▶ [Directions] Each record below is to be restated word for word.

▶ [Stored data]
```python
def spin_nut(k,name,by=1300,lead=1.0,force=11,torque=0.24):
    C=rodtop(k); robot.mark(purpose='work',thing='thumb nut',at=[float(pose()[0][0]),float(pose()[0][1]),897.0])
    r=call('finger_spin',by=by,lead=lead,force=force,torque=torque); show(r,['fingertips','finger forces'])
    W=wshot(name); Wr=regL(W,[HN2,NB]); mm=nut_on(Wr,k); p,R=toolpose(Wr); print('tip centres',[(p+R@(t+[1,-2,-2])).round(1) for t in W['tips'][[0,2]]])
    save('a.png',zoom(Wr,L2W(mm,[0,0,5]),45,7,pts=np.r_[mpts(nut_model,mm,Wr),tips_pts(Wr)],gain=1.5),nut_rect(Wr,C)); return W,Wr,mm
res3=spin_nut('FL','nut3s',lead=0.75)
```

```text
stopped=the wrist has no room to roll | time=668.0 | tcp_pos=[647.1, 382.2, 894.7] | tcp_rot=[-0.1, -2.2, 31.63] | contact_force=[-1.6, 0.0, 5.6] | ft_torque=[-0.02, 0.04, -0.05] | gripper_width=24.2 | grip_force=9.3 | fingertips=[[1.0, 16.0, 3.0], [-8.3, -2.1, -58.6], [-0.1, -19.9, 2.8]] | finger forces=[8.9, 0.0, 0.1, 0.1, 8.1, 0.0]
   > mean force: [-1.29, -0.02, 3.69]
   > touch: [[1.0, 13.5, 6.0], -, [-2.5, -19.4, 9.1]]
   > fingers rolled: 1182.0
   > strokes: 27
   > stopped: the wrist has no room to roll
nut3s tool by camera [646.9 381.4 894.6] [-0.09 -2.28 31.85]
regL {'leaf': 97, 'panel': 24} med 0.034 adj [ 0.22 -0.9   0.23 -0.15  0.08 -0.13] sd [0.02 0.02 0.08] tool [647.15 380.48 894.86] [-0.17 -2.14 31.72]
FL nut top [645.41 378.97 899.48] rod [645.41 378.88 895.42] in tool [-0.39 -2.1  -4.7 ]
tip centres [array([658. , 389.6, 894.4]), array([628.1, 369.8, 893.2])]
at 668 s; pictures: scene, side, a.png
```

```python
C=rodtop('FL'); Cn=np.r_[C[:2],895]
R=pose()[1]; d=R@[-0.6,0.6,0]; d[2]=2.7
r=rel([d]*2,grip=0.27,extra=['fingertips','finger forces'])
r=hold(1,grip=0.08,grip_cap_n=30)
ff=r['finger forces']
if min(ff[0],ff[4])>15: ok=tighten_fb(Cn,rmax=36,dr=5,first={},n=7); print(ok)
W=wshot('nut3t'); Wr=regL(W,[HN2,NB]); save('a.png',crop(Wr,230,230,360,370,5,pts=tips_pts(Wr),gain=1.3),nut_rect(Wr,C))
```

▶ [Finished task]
```python
def spin_nut(k,name,by=1300,lead=1.0,force=11,torque=0.24):
    C=rodtop(k); robot.mark(purpose='work',thing='thumb nut',at=[float(pose()[0][0]),float(pose()[0][1]),897.0])
    r=call('finger_spin',by=by,lead=lead,force=force,torque=torque); show(r,['fingertips','finger forces'])
    W=wshot(name); Wr=regL(W,[HN2,NB]); mm=nut_on(Wr,k); p,R=toolpose(Wr); print('tip centres',[(p+R@(t+[1,-2,-2])).round(1) for t in W['tips'][[0,2]]])
    save('a.png',zoom(Wr,L2W(mm,[0,0,5]),45,7,pts=np.r_[mpts(nut_model,mm,Wr),tips_pts(Wr)],gain=1.5),nut_rect(Wr,C)); return W,Wr,mm
res3=spin_nut('FL','nut3s',lead=0.75)
```

```text
stopped=the wrist has no room to roll | time=668.0 | tcp_pos=[647.1, 382.2, 894.7] | tcp_rot=[-0.1, -2.2, 31.63] | contact_force=[-1.6, 0.0, 5.6] | ft_torque=[-0.02, 0.04, -0.05] | gripper_width=24.2 | grip_force=9.3 | fingertips=[[1.0, 16.0, 3.0], [-8.3, -2.1, -58.6], [-0.1, -19.9, 2.8]] | finger forces=[8.9, 0.0, 0.1, 0.1, 8.1, 0.0]
   > mean force: [-1.29, -0.02, 3.69]
   > touch: [[1.0, 13.5, 6.0], -, [-2.5, -19.4, 9.1]]
   > fingers rolled: 1182.0
   > strokes: 27
   > stopped: the wrist has no room to roll
nut3s tool by camera [646.9 381.4 894.6] [-0.09 -2.28 31.85]
regL {'leaf': 97, 'panel': 24} med 0.034 adj [ 0.22 -0.9   0.23 -0.15  0.08 -0.13] sd [0.02 0.02 0.08] tool [647.15 380.48 894.86] [-0.17 -2.14 31.72]
FL nut top [645.41 378.97 899.48] rod [645.41 378.88 895.42] in tool [-0.39 -2.1  -4.7 ]
tip centres [array([658. , 389.6, 894.4]), array([628.1, 369.8, 893.2])]
at 668 s; pictures: scene, side, a.png
```

```python
C=rodtop('FL'); Cn=np.r_[C[:2],895]
R=pose()[1]; d=R@[-0.6,0.6,0]; d[2]=2.7
r=rel([d]*2,grip=0.27,extra=['fingertips','finger forces'])
r=hold(1,grip=0.08,grip_cap_n=30)
ff=r['finger forces']
if min(ff[0],ff[4])>15: ok=tighten_fb(Cn,rmax=36,dr=5,first={},n=7); print(ok)
W=wshot('nut3t'); Wr=regL(W,[HN2,NB]); save('a.png',crop(Wr,230,230,360,370,5,pts=tips_pts(Wr),gain=1.3),nut_rect(Wr,C))
```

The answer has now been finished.